Anton Chekhov. The Duel and Other Stories. Translated by Constance Garnett, Project Gutenberg, 6 June 2013.
This was a freebie both on Project Gutenberg and Amazon which I decided to download because I like some of Chekhov’s stories and plays, and the libraries and bookstores are closed.
The Duel is a novella of about a hundred pages. The main characters are a couple living in sin on the Black Sea in a Russian Caucasian province in the late nineteenth century. The woman has left her husband, and they both left Petersburg to start over. Things move slowly but inexorably toward the duel of the title. Today the story is probably mostly of historical interest because we are reminded of the variety of nationalities and even religions within the old Russian Empire. We also see that social standing based on birth was still primary in the old aristocratic system.
One of the main characters is an impartial doctor who may be a stand-in for Chekhov himself. At one point the doctor notes:
“Faith without works is dead, but works without faith are worse still—mere waste of time and nothing more.” (82, cf. James 2:20)

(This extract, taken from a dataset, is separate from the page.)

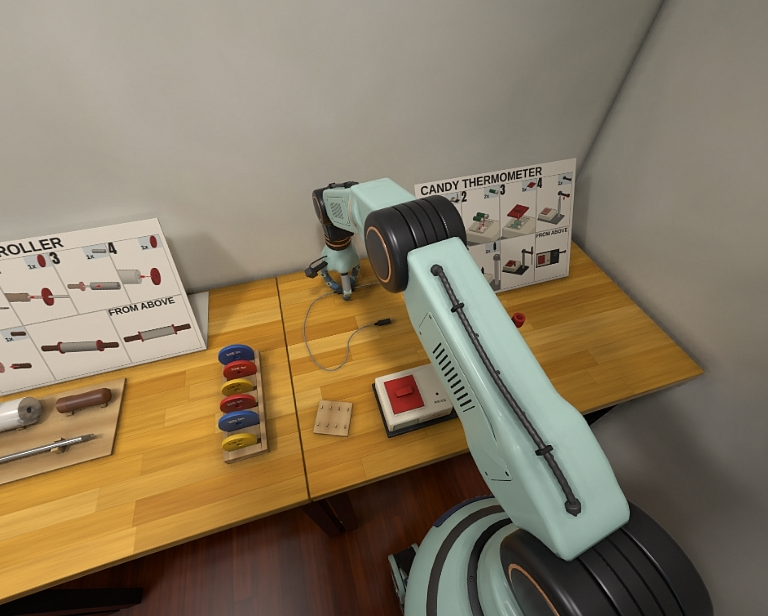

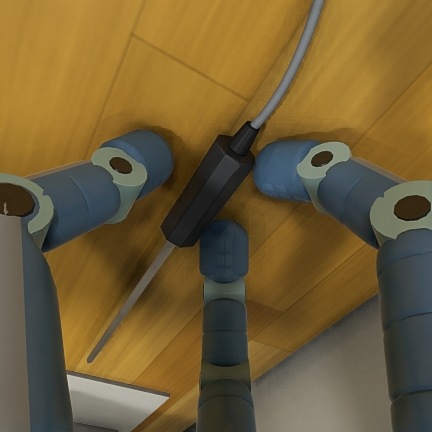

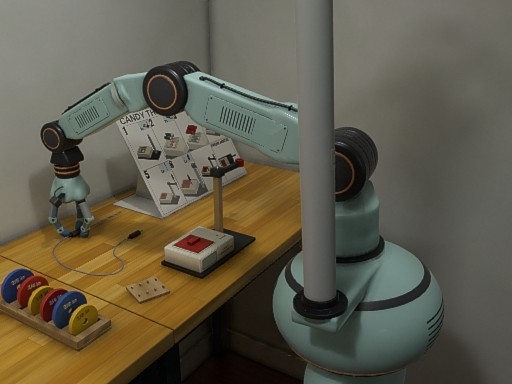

The most pointed and probably most relevant story today is “The Princess.” The title character is, indeed, a princess. The tale contrasts the way she sees herself with the way others see her. Maybe like an American from inside the Beltway today, she not only has an inflated view of herself and, simply, does not understand anyone outside her class. One line in particular should get us thinking today about how the rich spend their money:
Can you possibly go on thinking of your philanthropic work as something genuine and useful, and not a mere mummery? It was a farce from beginning to end; it was playing at loving your neighbour, the most open farce which even children and stupid peasant women saw through! (175)

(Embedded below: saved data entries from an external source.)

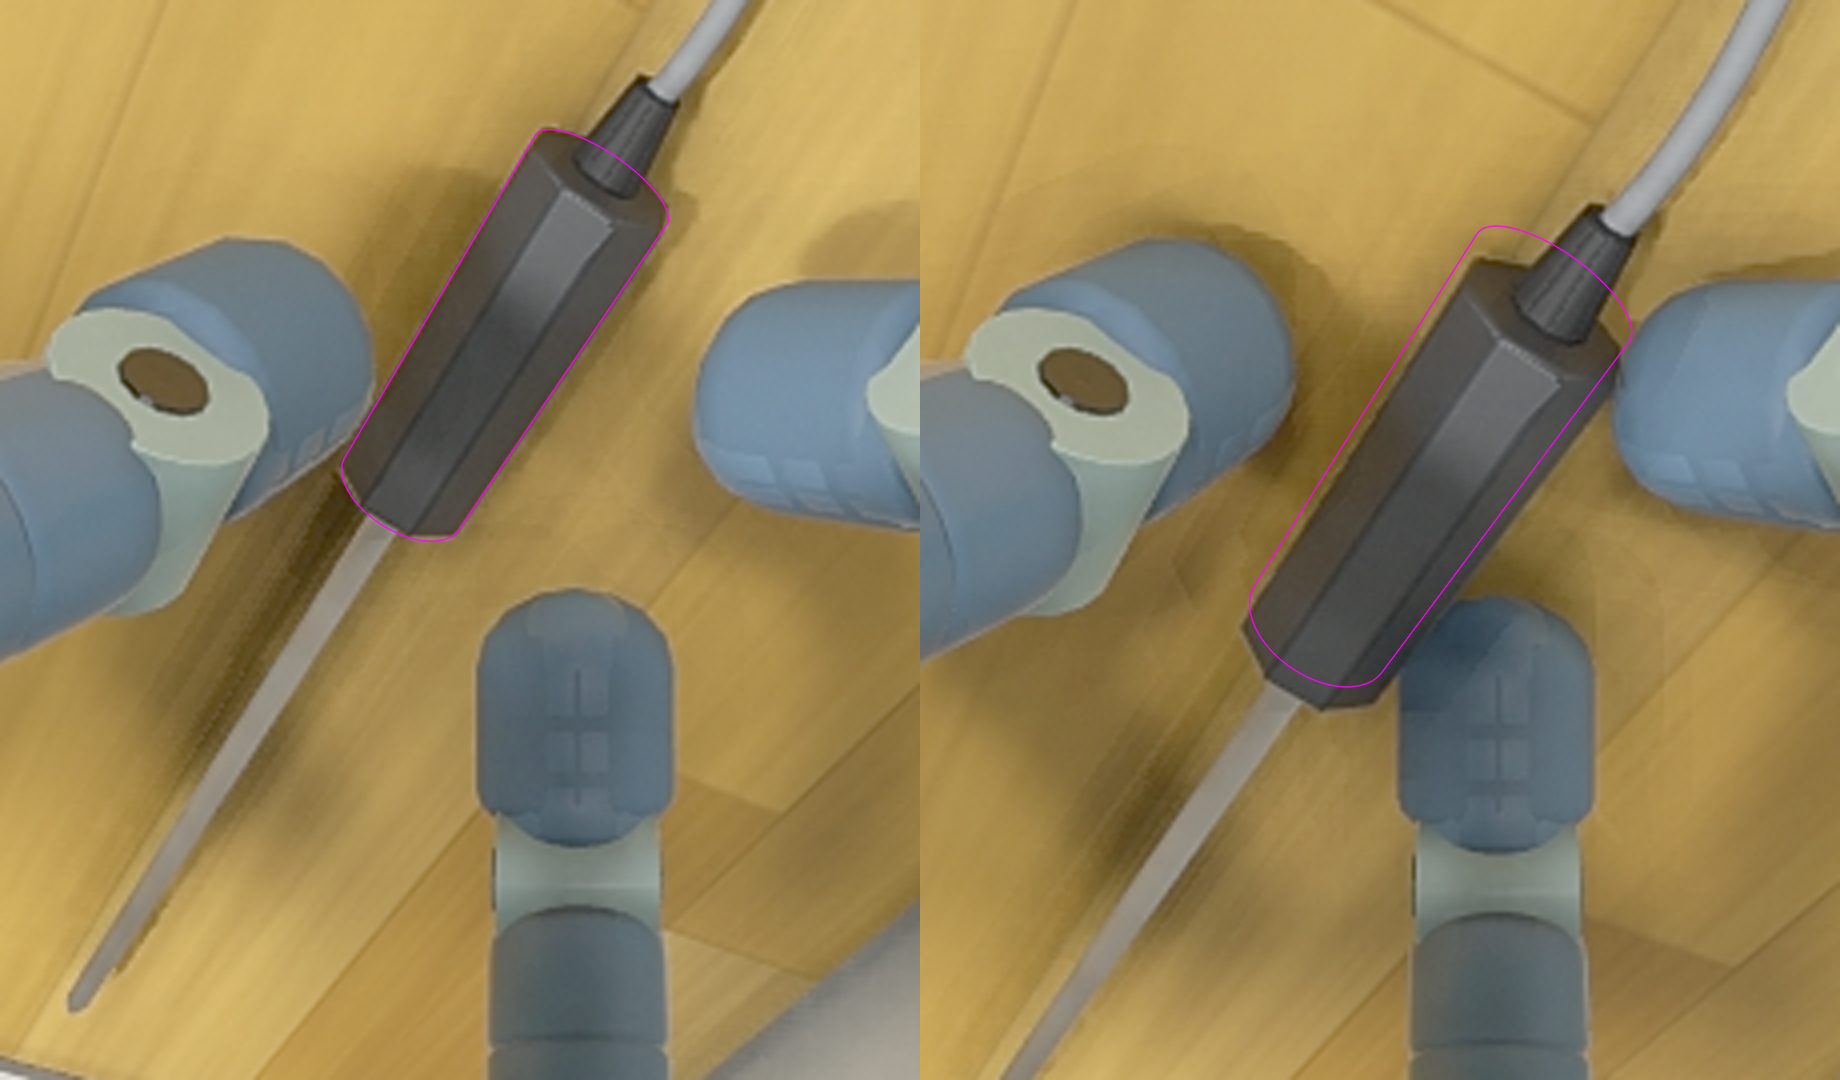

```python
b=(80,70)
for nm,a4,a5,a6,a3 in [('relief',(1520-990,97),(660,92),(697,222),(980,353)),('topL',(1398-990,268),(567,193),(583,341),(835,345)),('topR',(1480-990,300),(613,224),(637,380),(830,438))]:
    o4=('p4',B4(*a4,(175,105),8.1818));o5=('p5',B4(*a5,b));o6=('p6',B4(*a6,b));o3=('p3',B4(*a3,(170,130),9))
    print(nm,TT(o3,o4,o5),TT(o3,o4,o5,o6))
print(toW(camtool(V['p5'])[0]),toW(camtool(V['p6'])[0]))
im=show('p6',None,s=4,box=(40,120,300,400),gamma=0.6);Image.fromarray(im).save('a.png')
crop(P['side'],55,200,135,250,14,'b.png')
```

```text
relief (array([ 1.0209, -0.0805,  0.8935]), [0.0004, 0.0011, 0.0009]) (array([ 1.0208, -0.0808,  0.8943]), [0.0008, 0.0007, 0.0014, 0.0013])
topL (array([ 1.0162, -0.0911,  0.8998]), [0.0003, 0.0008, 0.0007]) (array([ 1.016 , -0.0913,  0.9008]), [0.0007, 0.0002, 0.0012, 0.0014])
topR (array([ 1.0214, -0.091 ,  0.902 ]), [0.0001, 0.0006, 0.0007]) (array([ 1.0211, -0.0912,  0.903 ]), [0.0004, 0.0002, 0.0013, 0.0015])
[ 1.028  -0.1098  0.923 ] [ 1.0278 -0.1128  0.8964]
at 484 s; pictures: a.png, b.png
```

That is spoken by one person who is dangerously brave enough to speak his mind. Perhaps it is something we should all be paying attention to.
“The Mire” is probably the funniest or, at least, the most ironic. Here we meet the heiress to a vodka distillery who is Jewish. Like many other places in Europe, usury laws made it more convenient for Russians to borrow money from Jews and vice versa. In this case our protagonist Lt. Sokolsky is trying to get Susanna Moiseyevna Rothstein to pay the two thousand or so rubles that she owes his cousin so that he can get married. I wonder if it inspired Fitzgerald at all.

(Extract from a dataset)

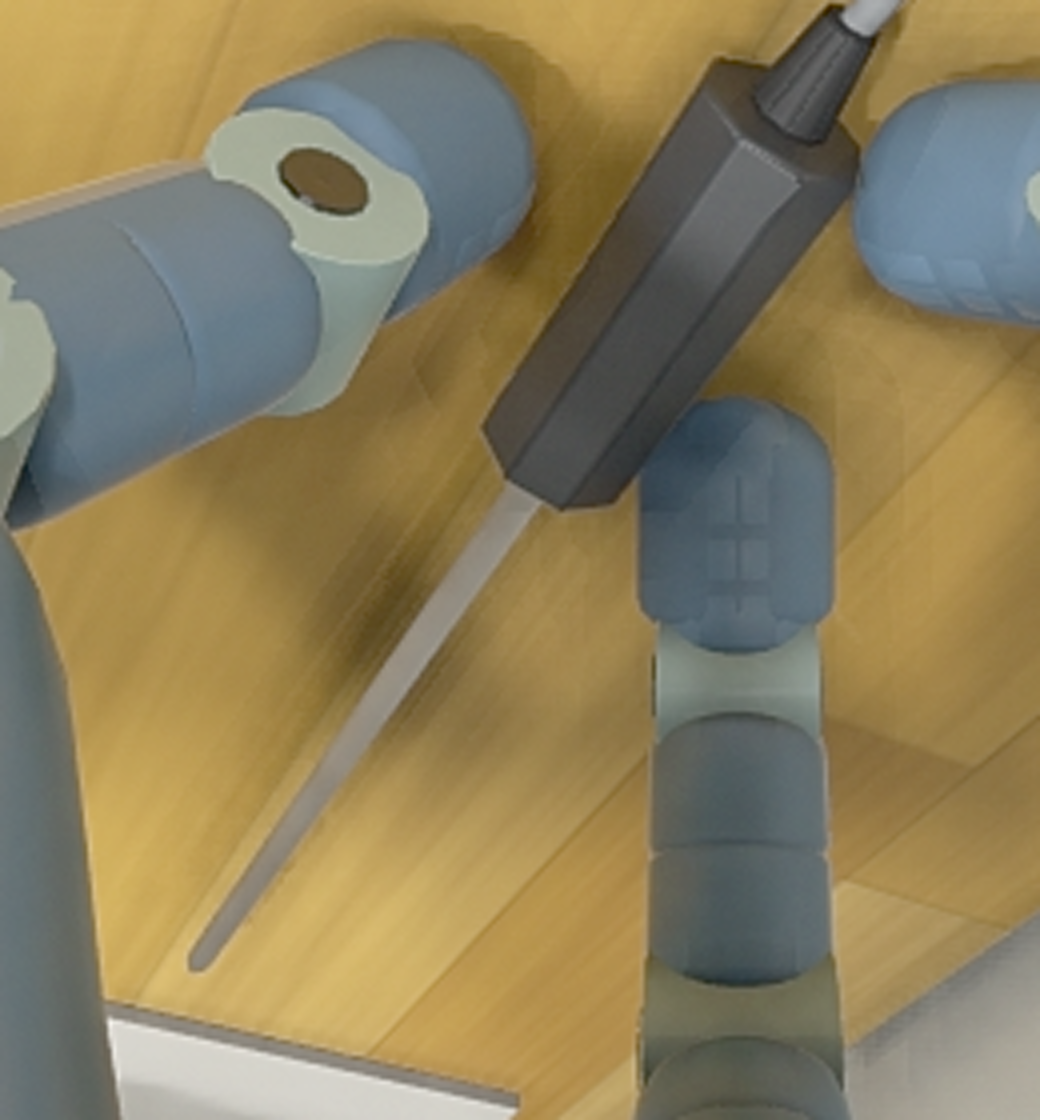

If Keats’ “La Belle Dame Sans Merci” were a farce rather than a horror story, you might end up with “The Mire.” My grandfather used to say, “Women—you can’t live with them and you can’t live without them.” I once heard a character on television say, “Men—you can’t live with them and you can’t shoot them.” Somehow, both apply to this tale.
Other stories in this collection are worth reading, too. They give us a sense of the Russian middle and upper classes in the two or three decades prior to the Communist revolution. Even then, there is in many of the stories a sense of resignation: We are stuck on the steppes, and there is not much we can do about it. Fifty years later they might be stuck on the collective farm or factory, but how much had changed?